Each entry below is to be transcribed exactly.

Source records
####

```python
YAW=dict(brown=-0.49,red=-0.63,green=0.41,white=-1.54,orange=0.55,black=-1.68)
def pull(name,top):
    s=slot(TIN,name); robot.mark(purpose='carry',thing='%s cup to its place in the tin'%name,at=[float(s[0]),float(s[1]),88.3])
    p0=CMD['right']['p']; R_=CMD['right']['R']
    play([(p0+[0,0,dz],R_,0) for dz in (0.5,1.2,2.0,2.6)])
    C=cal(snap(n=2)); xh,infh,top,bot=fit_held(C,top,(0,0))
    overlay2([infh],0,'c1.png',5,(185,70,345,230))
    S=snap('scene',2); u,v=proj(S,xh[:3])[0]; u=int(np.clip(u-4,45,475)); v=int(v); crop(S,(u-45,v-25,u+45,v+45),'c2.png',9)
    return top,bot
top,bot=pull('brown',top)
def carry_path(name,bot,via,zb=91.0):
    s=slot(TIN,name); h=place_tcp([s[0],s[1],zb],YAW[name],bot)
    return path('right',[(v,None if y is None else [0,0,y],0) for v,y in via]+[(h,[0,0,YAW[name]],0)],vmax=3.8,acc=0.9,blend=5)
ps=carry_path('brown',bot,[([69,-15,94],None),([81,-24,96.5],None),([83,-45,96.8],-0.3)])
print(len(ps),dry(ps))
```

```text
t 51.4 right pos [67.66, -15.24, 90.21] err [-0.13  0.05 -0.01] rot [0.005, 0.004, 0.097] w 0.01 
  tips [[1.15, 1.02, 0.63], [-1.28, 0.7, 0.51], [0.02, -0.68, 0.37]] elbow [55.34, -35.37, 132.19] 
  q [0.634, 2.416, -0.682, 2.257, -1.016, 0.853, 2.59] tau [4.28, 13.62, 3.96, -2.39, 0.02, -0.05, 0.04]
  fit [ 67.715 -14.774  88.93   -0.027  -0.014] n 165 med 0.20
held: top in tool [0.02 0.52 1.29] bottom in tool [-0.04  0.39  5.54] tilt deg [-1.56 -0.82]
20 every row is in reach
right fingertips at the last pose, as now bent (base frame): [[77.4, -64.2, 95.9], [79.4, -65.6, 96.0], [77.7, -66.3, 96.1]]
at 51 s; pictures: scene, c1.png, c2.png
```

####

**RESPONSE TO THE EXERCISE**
```python
YAW=dict(brown=-0.49,red=-0.63,green=0.41,white=-1.54,orange=0.55,black=-1.68)
def pull(name,top):
    s=slot(TIN,name); robot.mark(purpose='carry',thing='%s cup to its place in the tin'%name,at=[float(s[0]),float(s[1]),88.3])
    p0=CMD['right']['p']; R_=CMD['right']['R']
    play([(p0+[0,0,dz],R_,0) for dz in (0.5,1.2,2.0,2.6)])
    C=cal(snap(n=2)); xh,infh,top,bot=fit_held(C,top,(0,0))
    overlay2([infh],0,'c1.png',5,(185,70,345,230))
    S=snap('scene',2); u,v=proj(S,xh[:3])[0]; u=int(np.clip(u-4,45,475)); v=int(v); crop(S,(u-45,v-25,u+45,v+45),'c2.png',9)
    return top,bot
top,bot=pull('brown',top)
def carry_path(name,bot,via,zb=91.0):
    s=slot(TIN,name); h=place_tcp([s[0],s[1],zb],YAW[name],bot)
    return path('right',[(v,None if y is None else [0,0,y],0) for v,y in via]+[(h,[0,0,YAW[name]],0)],vmax=3.8,acc=0.9,blend=5)
ps=carry_path('brown',bot,[([69,-15,94],None),([81,-24,96.5],None),([83,-45,96.8],-0.3)])
print(len(ps),dry(ps))
```

```text
t 51.4 right pos [67.66, -15.24, 90.21] err [-0.13  0.05 -0.01] rot [0.005, 0.004, 0.097] w 0.01 
  tips [[1.15, 1.02, 0.63], [-1.28, 0.7, 0.51], [0.02, -0.68, 0.37]] elbow [55.34, -35.37, 132.19] 
  q [0.634, 2.416, -0.682, 2.257, -1.016, 0.853, 2.59] tau [4.28, 13.62, 3.96, -2.39, 0.02, -0.05, 0.04]
  fit [ 67.715 -14.774  88.93   -0.027  -0.014] n 165 med 0.20
held: top in tool [0.02 0.52 1.29] bottom in tool [-0.04  0.39  5.54] tilt deg [-1.56 -0.82]
20 every row is in reach
right fingertips at the last pose, as now bent (base frame): [[77.4, -64.2, 95.9], [79.4, -65.6, 96.0], [77.7, -66.3, 96.1]]
at 51 s; pictures: scene, c1.png, c2.png
```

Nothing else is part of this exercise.